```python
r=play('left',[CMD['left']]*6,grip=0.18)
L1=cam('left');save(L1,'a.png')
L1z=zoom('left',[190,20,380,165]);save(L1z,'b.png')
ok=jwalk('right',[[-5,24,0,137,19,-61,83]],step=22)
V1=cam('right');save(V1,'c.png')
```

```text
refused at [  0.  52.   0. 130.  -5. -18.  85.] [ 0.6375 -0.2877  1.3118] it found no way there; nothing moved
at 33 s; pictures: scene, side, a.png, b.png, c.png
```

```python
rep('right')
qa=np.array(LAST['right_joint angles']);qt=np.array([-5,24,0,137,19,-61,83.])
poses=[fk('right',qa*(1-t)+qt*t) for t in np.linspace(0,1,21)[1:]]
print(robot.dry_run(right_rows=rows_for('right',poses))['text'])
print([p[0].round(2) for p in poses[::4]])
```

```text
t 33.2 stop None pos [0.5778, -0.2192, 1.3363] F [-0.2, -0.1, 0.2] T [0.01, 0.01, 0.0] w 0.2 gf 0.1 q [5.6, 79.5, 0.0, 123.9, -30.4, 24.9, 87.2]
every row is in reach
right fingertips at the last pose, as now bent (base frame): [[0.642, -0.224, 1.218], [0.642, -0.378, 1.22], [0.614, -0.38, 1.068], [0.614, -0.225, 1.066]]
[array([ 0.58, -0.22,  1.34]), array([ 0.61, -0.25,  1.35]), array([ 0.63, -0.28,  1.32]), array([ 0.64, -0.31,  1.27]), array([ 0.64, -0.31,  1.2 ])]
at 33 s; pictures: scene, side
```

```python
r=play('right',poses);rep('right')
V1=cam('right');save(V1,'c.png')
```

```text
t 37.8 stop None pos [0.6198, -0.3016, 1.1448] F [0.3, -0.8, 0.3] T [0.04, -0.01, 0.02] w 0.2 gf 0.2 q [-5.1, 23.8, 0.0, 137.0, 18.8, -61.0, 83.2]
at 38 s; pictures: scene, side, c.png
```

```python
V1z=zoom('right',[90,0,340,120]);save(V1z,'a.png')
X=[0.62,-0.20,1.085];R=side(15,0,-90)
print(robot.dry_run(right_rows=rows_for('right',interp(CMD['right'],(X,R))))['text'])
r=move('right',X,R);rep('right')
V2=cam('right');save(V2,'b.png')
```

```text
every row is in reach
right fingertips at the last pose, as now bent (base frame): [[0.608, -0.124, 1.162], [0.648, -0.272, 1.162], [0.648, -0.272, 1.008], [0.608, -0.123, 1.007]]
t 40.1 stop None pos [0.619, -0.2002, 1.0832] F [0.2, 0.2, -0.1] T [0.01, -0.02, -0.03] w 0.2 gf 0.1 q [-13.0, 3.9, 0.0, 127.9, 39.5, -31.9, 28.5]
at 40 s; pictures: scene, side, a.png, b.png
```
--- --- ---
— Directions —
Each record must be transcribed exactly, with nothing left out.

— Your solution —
```python
r=play('left',[CMD['left']]*6,grip=0.18)
L1=cam('left');save(L1,'a.png')
L1z=zoom('left',[190,20,380,165]);save(L1z,'b.png')
ok=jwalk('right',[[-5,24,0,137,19,-61,83]],step=22)
V1=cam('right');save(V1,'c.png')
```

```text
refused at [  0.  52.   0. 130.  -5. -18.  85.] [ 0.6375 -0.2877  1.3118] it found no way there; nothing moved
at 33 s; pictures: scene, side, a.png, b.png, c.png
```

```python
rep('right')
qa=np.array(LAST['right_joint angles']);qt=np.array([-5,24,0,137,19,-61,83.])
poses=[fk('right',qa*(1-t)+qt*t) for t in np.linspace(0,1,21)[1:]]
print(robot.dry_run(right_rows=rows_for('right',poses))['text'])
print([p[0].round(2) for p in poses[::4]])
```

```text
t 33.2 stop None pos [0.5778, -0.2192, 1.3363] F [-0.2, -0.1, 0.2] T [0.01, 0.01, 0.0] w 0.2 gf 0.1 q [5.6, 79.5, 0.0, 123.9, -30.4, 24.9, 87.2]
every row is in reach
right fingertips at the last pose, as now bent (base frame): [[0.642, -0.224, 1.218], [0.642, -0.378, 1.22], [0.614, -0.38, 1.068], [0.614, -0.225, 1.066]]
[array([ 0.58, -0.22,  1.34]), array([ 0.61, -0.25,  1.35]), array([ 0.63, -0.28,  1.32]), array([ 0.64, -0.31,  1.27]), array([ 0.64, -0.31,  1.2 ])]
at 33 s; pictures: scene, side
```

```python
r=play('right',poses);rep('right')
V1=cam('right');save(V1,'c.png')
```

```text
t 37.8 stop None pos [0.6198, -0.3016, 1.1448] F [0.3, -0.8, 0.3] T [0.04, -0.01, 0.02] w 0.2 gf 0.2 q [-5.1, 23.8, 0.0, 137.0, 18.8, -61.0, 83.2]
at 38 s; pictures: scene, side, c.png
```

```python
V1z=zoom('right',[90,0,340,120]);save(V1z,'a.png')
X=[0.62,-0.20,1.085];R=side(15,0,-90)
print(robot.dry_run(right_rows=rows_for('right',interp(CMD['right'],(X,R))))['text'])
r=move('right',X,R);rep('right')
V2=cam('right');save(V2,'b.png')
```

```text
every row is in reach
right fingertips at the last pose, as now bent (base frame): [[0.608, -0.124, 1.162], [0.648, -0.272, 1.162], [0.648, -0.272, 1.008], [0.608, -0.123, 1.007]]
t 40.1 stop None pos [0.619, -0.2002, 1.0832] F [0.2, 0.2, -0.1] T [0.01, -0.02, -0.03] w 0.2 gf 0.1 q [-13.0, 3.9, 0.0, 127.9, 39.5, -31.9, 28.5]
at 40 s; pictures: scene, side, a.png, b.png
```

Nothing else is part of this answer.